Я уже освоился с нравами, царящими за столом, и даже нахожу их в известной мере приятными. А воспоминание об отвращении, какое я испытал, когда мне впервые пришлось есть руками, теперь вызывает у меня только улыбку. Я наивно представлял себе, будто здесь все запускают пальцы в один котел, а затем обсасывают их по очереди.
Сегодня тоже едят по-арабски. Таз уже обходит сидящих. Каждый намыливает руки, смывает их теплой водой, которую черпает из котла, и насухо вытирает полотенцем. Уже сознание того, что каждый из гостей сидит за столом с чисто вымытыми руками, наносит удар по предубеждению, которое совершенно исчезает с началом еды, когда видишь, что все избегают касаться пальцев губами.
Прямо на стол кладут барашка, зажаренного с головой и задними ногами. В придачу к этому поданы вода, хлеб, нарезанный ломтиками лук, маслины и лимонное варенье. Хозяин дома своими руками отрезает сочный кусок со спины барашка и подает его мне. Этим он оказывает мне большую честь. Во время трапезы хозяин дома не прикасается к еде. Он ждет, пока все не насытятся, и только тогда подсаживается к нам.
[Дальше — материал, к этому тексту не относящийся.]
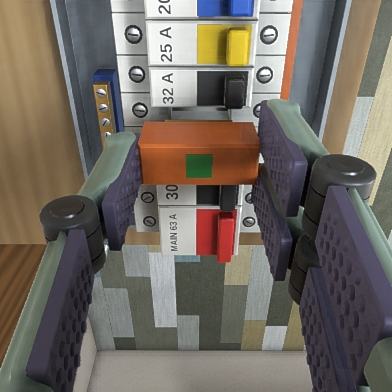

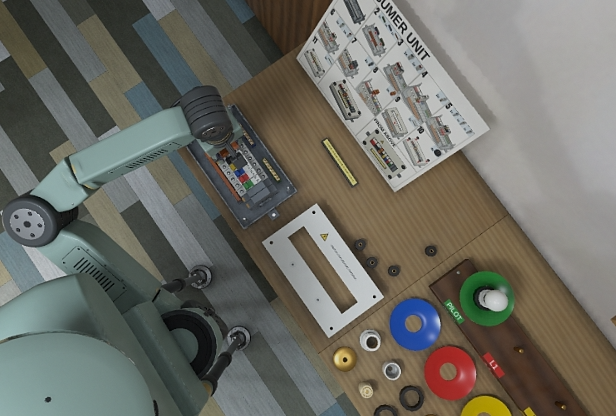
Наш хозяин — бербер двухметрового роста — младший лейтенант и начальник снабжения. При французском колониальном режиме он не имел возможности научиться читать и писать. Даже не знаешь, чему в нем больше удивляться: его природному уму, его хитрости или его медвежьей силе, о которой гости рассказывают анекдоты.
Однажды в командный пункт бербера явилось трое дезертиров из иностранного легиона — двое испанцев и один немец. Всем троим запретили целую неделю выходить из дому, так как стало известно, что 2-е бюро[42] легиона догадывается о месте их пребывания. Но нервы одного испанца не выдержали. Ему казалось что режим для дезертиров специально выдуман алжирцами, чтобы их уничтожить.
И вот однажды ночью он убежал из дома, совершив побег на свой страх и риск. Когда об этом узнал бербер, он тотчас ворвался в убежище бывших легионеров.
— Где твой земляк? — свирепо накинулся он на оставшегося испанца, схватил его за шиворот, приподнял, дал побарахтаться в воздухе, а затем выпустил из рук так, что тот грохнулся оземь и вывихнул себе ногу.
Раздражение младшего лейтенанта было вполне понятно, так как легкомыслие дезертировавшего легионера могло привести к обнаружению опорного пункта. Несмотря на это, бербер получил выговор за грубое поведение.